VERO BEACH, Fla.–A bank CEO’s claim that the acquisition of his bank by a credit union has been delayed due to staffing cuts at NCUA is not true, according to the agency.
As the CU Daily reported here, the $1.6-billion, Grand Blanc, Mich.-based ELGA Credit Union announced in 2024 it was acquiring the $650-million Marine Bank in Vero Beach, Fla. with plans to close the deal this year. But that has now been pushed back to 2026, with the bank’s president, Bill Penney, telling Vero News the longer timing is the result of the staffing cuts the Trump administration has ordered at NCUA.

But the federal regulator said in a statement to the CU Daily that that is not the case.
Staffing ‘Not a Factor’
“We appreciate the interest in the ongoing review of the purchase of Marine Bank by ELGA,” the agency said in a statement. “Each purchase transaction is unique and the NCUA has a responsibility to ensure actions taken by credit unions do not harm the credit union’s members or the share insurance fund.

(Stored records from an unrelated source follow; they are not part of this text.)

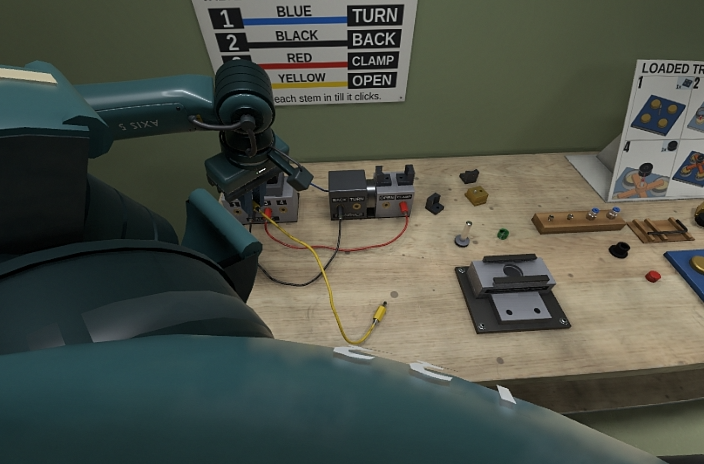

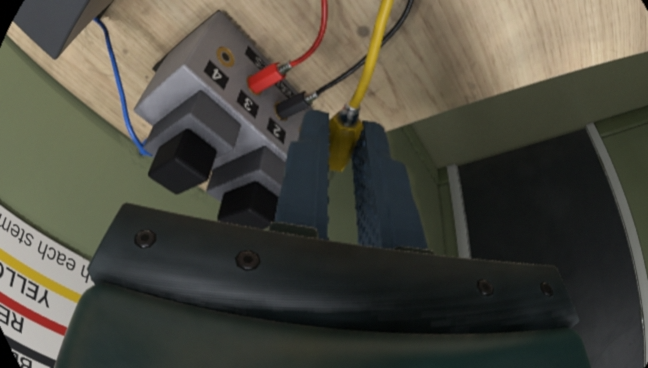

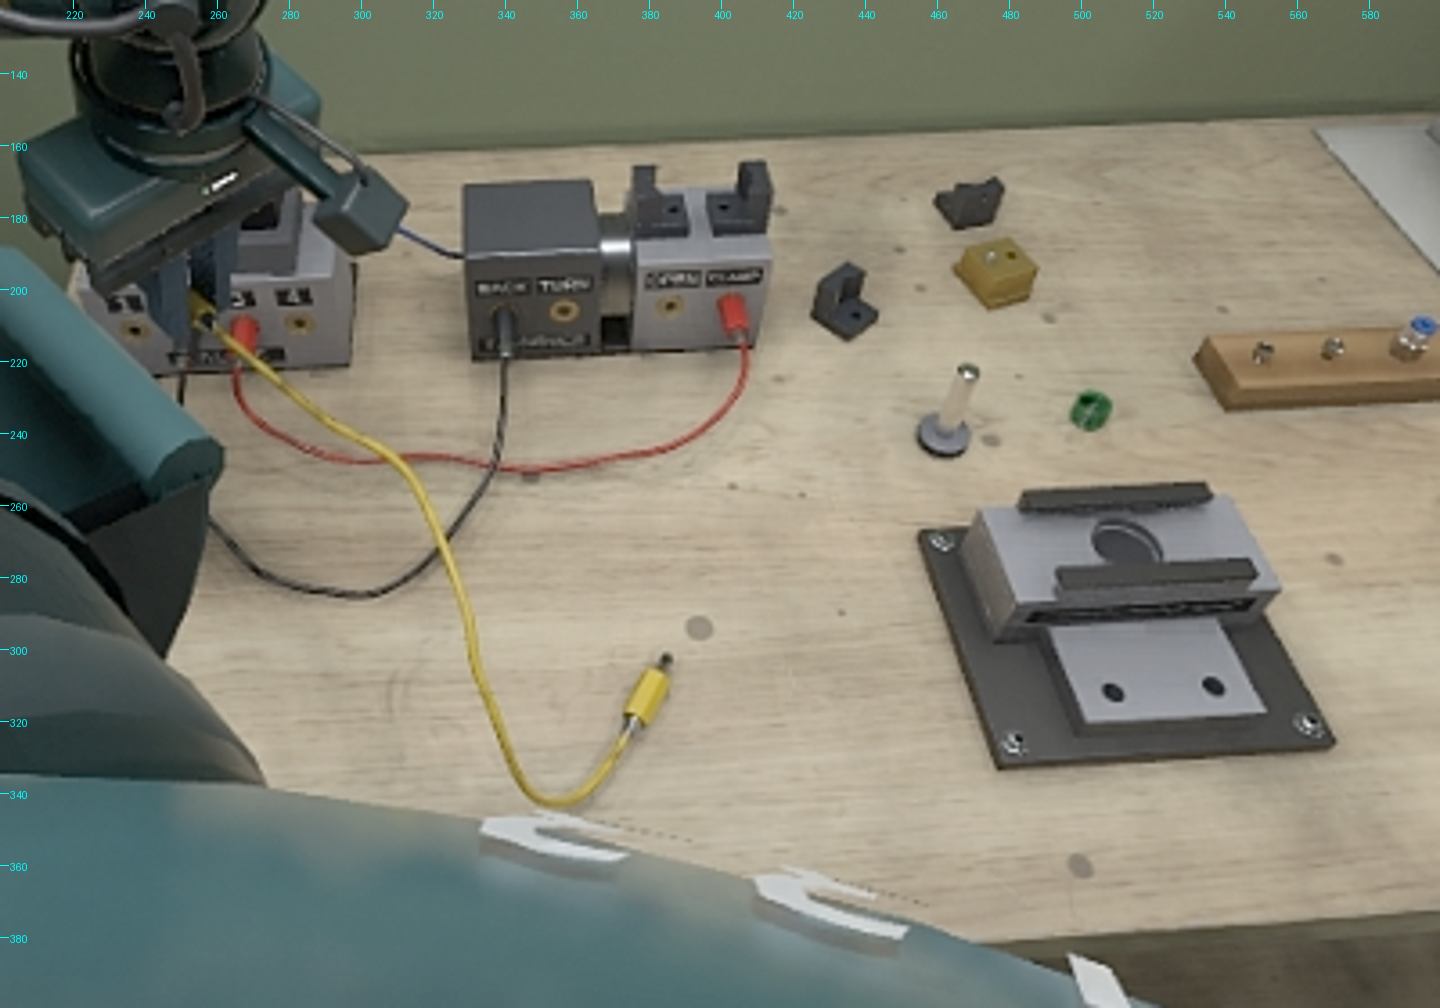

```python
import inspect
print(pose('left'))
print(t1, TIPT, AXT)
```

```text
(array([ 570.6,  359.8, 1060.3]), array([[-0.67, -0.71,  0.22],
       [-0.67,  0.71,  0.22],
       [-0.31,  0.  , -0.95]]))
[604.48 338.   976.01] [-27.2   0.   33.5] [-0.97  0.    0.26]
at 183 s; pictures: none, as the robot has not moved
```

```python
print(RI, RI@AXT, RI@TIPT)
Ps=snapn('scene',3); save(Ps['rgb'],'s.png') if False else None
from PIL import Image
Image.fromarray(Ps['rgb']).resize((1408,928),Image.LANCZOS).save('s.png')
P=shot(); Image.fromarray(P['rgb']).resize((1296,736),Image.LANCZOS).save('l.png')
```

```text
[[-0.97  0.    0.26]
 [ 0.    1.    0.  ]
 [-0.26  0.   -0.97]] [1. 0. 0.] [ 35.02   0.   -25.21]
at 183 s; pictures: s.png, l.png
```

“The specifics of the EGLA and Marine Bank transaction are confidential supervisory information,” the statement continued. “That said, a shortage of staff is not a factor in determining the timeline of this purchase review.
“The NCUA is undergoing a transformation following its voluntary separation program. Indeed, some packages are taking longer than prior years, but only a portion can be explained by changes in staffing,” NCUA added. “Rather, the timeframe associated with reviews reflects the additional complexity of the transactions presented in some of the recent packages.”
Seven Branches in Florida
When completed, the acquisition will give ELGA CU seven branches in the Vero Beach market. Following the close of the transaction, Penney will remain as Florida market president and retain local decision-making authority over banking centers in the communities Marine Bank currently serves,” according to ELGA.